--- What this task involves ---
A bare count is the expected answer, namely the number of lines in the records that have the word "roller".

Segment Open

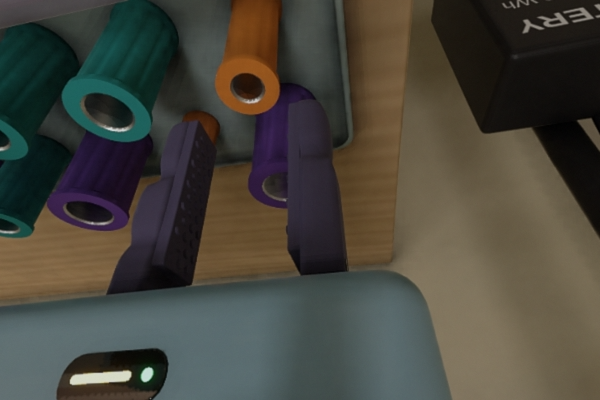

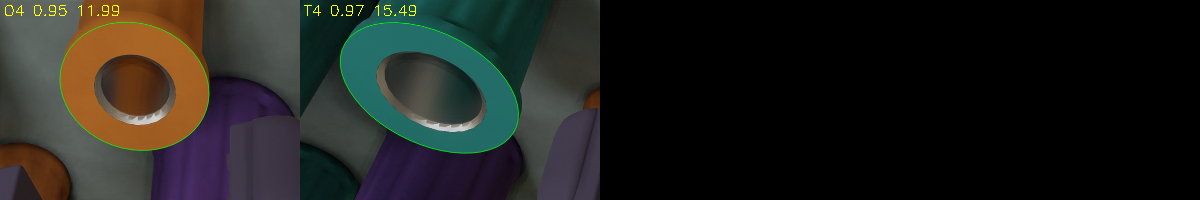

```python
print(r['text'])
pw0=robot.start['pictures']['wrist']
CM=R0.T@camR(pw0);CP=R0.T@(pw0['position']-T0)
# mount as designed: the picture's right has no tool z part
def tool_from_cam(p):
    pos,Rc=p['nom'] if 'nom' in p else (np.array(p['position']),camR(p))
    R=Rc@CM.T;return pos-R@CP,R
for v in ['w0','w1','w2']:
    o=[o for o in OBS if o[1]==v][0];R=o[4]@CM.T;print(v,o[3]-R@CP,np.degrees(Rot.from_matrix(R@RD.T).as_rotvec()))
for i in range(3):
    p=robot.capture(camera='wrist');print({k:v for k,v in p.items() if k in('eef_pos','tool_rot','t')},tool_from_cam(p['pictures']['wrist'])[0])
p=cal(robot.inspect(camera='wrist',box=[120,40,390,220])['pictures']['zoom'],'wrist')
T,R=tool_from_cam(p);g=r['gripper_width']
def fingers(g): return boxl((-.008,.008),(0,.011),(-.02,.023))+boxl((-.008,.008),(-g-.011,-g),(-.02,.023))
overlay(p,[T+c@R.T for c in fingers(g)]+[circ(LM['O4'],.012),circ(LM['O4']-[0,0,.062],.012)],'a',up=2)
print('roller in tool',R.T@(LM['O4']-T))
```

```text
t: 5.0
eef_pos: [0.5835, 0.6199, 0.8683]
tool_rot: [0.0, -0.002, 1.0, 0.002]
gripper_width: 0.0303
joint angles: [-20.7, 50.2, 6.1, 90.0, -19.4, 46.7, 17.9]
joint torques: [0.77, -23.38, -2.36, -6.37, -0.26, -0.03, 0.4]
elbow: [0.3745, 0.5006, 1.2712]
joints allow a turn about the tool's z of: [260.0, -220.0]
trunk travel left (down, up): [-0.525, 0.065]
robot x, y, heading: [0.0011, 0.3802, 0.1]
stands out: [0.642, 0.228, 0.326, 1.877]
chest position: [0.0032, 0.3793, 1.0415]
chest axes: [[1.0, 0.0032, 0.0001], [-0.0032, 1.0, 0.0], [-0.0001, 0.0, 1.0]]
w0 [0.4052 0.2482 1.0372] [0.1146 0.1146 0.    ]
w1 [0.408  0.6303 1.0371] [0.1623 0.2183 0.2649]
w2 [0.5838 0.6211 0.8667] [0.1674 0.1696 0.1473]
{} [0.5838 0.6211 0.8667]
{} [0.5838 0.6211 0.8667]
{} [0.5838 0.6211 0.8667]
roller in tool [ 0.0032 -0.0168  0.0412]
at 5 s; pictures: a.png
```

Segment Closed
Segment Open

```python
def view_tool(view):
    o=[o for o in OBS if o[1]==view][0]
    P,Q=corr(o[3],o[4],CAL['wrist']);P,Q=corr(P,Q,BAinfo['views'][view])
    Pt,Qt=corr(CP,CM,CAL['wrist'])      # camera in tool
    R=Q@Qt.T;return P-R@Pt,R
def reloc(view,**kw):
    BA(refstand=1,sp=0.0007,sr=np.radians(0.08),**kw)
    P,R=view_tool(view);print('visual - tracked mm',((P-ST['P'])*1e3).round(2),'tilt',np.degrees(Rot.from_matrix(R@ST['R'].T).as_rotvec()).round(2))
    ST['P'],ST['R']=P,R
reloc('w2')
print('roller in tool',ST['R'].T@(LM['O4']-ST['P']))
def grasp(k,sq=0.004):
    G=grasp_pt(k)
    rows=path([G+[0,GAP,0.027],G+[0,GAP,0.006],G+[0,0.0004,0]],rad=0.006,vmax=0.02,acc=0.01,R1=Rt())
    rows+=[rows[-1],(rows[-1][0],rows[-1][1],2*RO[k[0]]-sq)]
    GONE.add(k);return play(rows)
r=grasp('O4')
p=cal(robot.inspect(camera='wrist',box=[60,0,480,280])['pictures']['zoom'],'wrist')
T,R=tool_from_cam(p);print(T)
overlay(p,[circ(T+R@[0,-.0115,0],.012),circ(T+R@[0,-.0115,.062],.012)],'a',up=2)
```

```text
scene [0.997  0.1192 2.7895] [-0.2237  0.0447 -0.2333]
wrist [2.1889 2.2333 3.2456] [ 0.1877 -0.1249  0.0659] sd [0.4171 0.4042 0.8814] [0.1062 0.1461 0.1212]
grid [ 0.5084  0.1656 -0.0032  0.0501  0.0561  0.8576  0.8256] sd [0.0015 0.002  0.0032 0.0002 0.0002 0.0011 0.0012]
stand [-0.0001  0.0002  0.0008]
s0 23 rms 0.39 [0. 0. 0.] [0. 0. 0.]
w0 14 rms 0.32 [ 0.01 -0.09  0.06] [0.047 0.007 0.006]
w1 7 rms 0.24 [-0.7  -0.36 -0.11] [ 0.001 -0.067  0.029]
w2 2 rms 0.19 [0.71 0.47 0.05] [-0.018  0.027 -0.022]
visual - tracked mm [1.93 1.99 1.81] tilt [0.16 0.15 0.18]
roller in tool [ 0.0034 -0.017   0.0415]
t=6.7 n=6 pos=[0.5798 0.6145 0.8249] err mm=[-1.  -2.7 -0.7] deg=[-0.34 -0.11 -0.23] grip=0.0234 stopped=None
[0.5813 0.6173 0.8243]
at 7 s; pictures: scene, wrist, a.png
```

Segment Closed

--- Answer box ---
4